Sprzeciw Holendrów wydaje się w tym przypadku dosyć logiczny. Wszak to ich jednostki, w ramach ONZ chronić miały mieszkańców Srebrenicy i okolic w ramach tzw. „strefy bezpieczeństwa”. Dowódca holenderski zawierzył zapewnieniom Mladicia (lub zwyczajnie stchórzył) i powierzył bezpieczeństwo i życie miejscowej ludności oddziałom bośniackich Serbów. Wygląda na to, że poprzez skazanie generała Amsterdam chce zmyć z siebie plamę wstydu i częściowej współodpowiedzialności za to co się stało w Srebrenicy. Wiedzą o tym doskonale Serbowie, którzy na Mladiciu mogą sporo zarobić. Nie było zapłaty za Karadžicia, czekamy na przedpłatę za Mladicia…

Dekosowizacja po chorwacku

Mimo wszystko droga Belgradu do Brukseli nabrała w ostatnim czasie żwawego tempa co jest zauważalne gołym okiem. Postępy Serbów zaniepokoiły nawet Chorwację, która do tej pory szczyciła się mianem najbardziej postępowego pod względem eurointegracyjnym kraju regionu. Prezydent Stjepan Mesić stwierdził, że Belgrad musi się jeszcze dużo nauczyć w kwestii procesu integracji z UE, a także dokonać swoistej „dekosowizacji”, jak to określił. Wypowiedź ta może bawić, w końcu to Chorwacja nie potrafi dogadać się ze Słowenią o skrawek ziemi, co blokuje proces eurointegracyjny Zagrzebia, zatem…przyganiał kocioł garnkowi.

Najważniejsze dla Serbów jest jednak to, że w końcu zauważalna jest, tak długo wyczekiwana przychylność Brukseli dla poczynań Belgradu. Zachodni politycy już nie boją się oficjalnie wypowiadać słów pochwalnych dla starań Serbii i wyrażać nadziei dla dalszych postępów. Do tej pory mówiono raczej o tym co Serbowie zrobić powinni, lub czego nie zrobili, zapominając ile już dokonali.
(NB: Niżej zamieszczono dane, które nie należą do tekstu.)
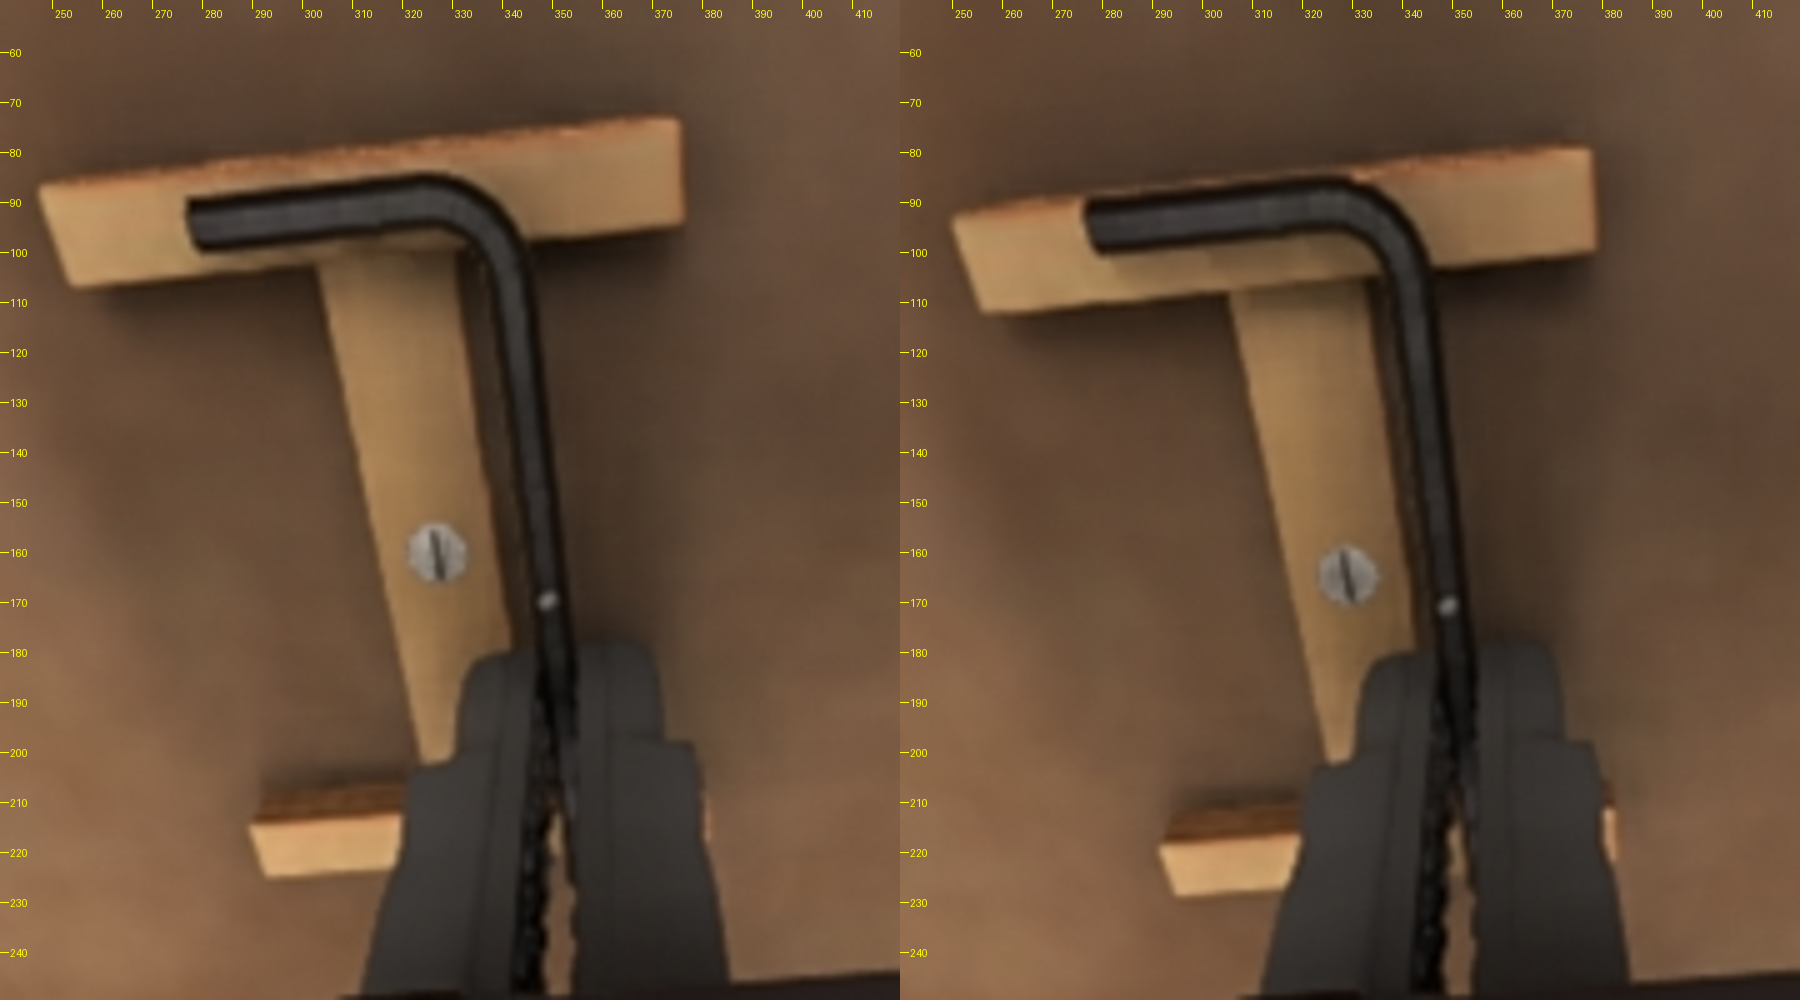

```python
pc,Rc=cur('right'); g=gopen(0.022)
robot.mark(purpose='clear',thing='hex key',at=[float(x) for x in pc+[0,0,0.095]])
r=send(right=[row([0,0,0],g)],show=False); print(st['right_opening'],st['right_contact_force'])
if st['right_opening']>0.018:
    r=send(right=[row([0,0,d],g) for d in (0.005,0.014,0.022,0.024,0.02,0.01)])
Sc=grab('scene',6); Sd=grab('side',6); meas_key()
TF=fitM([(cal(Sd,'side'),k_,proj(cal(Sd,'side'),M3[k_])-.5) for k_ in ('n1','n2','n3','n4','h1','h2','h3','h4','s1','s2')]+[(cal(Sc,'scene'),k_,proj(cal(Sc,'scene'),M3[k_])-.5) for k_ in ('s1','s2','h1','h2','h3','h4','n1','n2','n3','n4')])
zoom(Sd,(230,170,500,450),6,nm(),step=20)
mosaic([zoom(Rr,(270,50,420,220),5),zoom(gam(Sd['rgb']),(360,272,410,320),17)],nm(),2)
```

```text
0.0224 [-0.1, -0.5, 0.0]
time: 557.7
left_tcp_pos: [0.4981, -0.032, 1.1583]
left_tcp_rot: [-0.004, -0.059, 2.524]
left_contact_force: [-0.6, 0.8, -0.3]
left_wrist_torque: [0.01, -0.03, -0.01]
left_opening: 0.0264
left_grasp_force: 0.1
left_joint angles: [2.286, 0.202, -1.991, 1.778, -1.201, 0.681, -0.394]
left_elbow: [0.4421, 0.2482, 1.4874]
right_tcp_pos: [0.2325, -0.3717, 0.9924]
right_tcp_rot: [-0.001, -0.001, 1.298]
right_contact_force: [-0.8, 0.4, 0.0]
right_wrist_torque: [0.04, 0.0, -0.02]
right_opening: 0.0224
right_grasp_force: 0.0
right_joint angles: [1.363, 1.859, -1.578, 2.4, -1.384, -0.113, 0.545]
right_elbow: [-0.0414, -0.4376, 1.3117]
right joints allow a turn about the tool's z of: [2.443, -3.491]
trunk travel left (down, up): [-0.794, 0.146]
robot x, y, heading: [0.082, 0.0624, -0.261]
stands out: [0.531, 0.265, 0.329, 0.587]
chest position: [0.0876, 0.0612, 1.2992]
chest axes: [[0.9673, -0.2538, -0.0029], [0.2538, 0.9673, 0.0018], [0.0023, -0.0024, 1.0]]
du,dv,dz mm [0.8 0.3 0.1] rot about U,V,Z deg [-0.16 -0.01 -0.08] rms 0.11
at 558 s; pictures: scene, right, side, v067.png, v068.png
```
W końcu też Bruksela skłoniła się do działań, które uznać należy za swoistą nagrodę dla Serbów. Jest nią niewątpliwie propozycja zniesienia wiz wjazdowych do państw objętych traktatem z Schengen. Jedno z największych pragnień Serbów (Macedończyków i Czarnogórców również) ma szanse się ziścić już od stycznia. Jak pozytywnie ma szanse to wpłynąć obraz UE w oczach Serbów nie trzeba się chyba domyślać.

Czy Belgrad odbije piłeczkę w stronę Brukseli z równie „łakomym kąskiem”? Na pewno mogłoby nim być „cudowne odnalezienie” generała Mladicia, na którym Belgrad i tak już wiele ugrał. Trzeba wiedzieć kiedy położyć odpowiednią kartę na stół i wydaje się, że nadszedł odpowiedni moment. Niedawno jedna z bośniackich telewizji pokazała film, który przedstawiał dość szczęśliwe i spokojne życie Ratko Mladicia, podobnież również w jednym z serbskich miast. Inną kwestią pozostaje już autentyczność prezentowanego nagrania, jednak wielce prawdopodobna jest teza, że Mladić może okazać się (lub już się okazał) prawdziwym asem w rękawie Belgradu.

Czekamy zatem Panie Mladić... a i wilk będzie syty i owca cała, no może generał niezbyt zadowolony…

Portal Spraw Zagranicznych pełni rolę platformy swobodnej wymiany opinii - powyższy artykuł wyraża poglądy autora.